We had a busy summer here at CAP. We were able to excavate at some interesting and important places such as the Abbott Entrance and Beals first botanical lab. Our last project area for the summer was behind the Old Horticulture building on north campus. IPF was planning to repave part of the Lot #7 parking lot, so we thankfully had time in the schedule to begin investigating in that area to better prepare us for what we might encounter.
Although this area is a green (at the right time of year) field popular for tailgating this space has had many different identities.
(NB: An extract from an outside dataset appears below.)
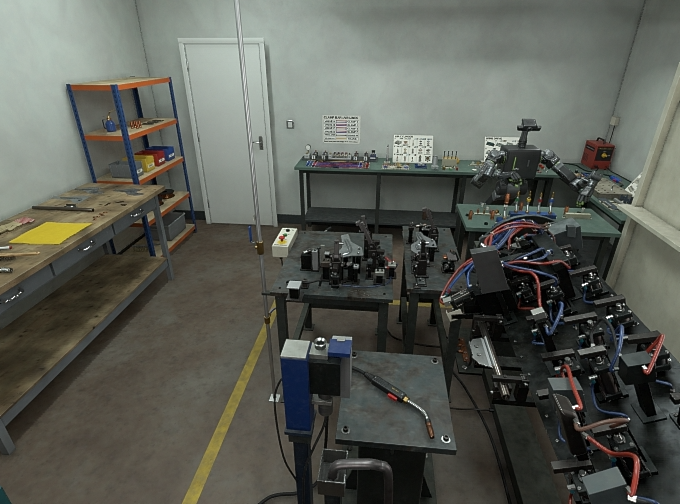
CAP had done some investigations in this general area before, when we surveyed the Old Botany greenhouse before its demolition, however we had never surveyed the area directly south of Old Horticulture. Since the opening of campus this area served three main purposes: 1. Farm/barn area, 2. Detention Hospitals, and 3. Experimental Greenhouse.
Prior to the early 1900s this area contained a horse barn, dairy/cattle barn, grain barn, horticultural barn, miscellaneous small buildings, grazing/animal pen areas, as well as at least two residential buildings for farm employees. Some of these buildings were demolished or moved to make way to the building of the Dairy and other buildings.
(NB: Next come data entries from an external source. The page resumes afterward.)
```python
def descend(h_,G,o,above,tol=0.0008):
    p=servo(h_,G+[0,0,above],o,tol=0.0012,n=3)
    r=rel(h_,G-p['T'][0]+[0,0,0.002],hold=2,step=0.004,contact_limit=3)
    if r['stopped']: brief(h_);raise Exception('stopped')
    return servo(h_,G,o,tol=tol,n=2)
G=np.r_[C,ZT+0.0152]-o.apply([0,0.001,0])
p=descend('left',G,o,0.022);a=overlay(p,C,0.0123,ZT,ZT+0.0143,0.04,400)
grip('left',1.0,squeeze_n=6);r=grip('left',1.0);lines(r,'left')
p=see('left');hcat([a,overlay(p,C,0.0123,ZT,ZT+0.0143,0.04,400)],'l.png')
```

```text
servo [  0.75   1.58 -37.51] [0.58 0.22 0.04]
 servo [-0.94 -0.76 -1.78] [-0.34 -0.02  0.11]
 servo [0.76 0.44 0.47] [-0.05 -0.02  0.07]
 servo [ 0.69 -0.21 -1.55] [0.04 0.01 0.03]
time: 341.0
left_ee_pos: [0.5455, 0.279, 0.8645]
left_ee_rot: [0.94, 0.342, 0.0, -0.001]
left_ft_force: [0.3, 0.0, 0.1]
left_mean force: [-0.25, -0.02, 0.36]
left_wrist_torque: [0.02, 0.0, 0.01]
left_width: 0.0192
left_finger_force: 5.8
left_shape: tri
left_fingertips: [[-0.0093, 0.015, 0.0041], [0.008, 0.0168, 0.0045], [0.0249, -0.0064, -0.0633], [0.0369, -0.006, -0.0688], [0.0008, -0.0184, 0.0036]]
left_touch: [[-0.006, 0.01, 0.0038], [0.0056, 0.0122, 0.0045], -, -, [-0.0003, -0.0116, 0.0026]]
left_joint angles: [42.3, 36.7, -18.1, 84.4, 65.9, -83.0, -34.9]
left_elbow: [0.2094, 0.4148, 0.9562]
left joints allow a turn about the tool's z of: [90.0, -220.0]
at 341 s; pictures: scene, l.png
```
In 1908, to better meet the public health needs of the growing university, four Detention (aka Quarantine) Hospitals were built. These cottages were demolished in 1923 to make room for the Horticulture building. At that same time a large greenhouse was erected that was used for experimental work on flowers and vegetables.
Old Horticulture and the Greenhouse were built in 1925. Though Old Horticulture remains today, the Greenhouse was demolished in the late 1990s since it had fallen in disrepair.
We started a series of shovel test pits in the area, wondering if we would be able to find evidence for the past uses of this area. Unfortunately we were quickly faced with obstacles as the soil was dry and incredibly compact, slowing our progress. However, we soon found ample evidence from the campus greenhouse. We are still working on washing and cataloging everything, but we uncovered terra-cotta pot fragments, water pipes, plant tags, and plant material.
The extreme compactness of the dirt, as well as the overall depth of the material, which required unit expansion, meant we only completed a few rows of stps/units. Perhaps in the future we will be able to return and continue to look for evidence of the detention hospitals and farm buildings.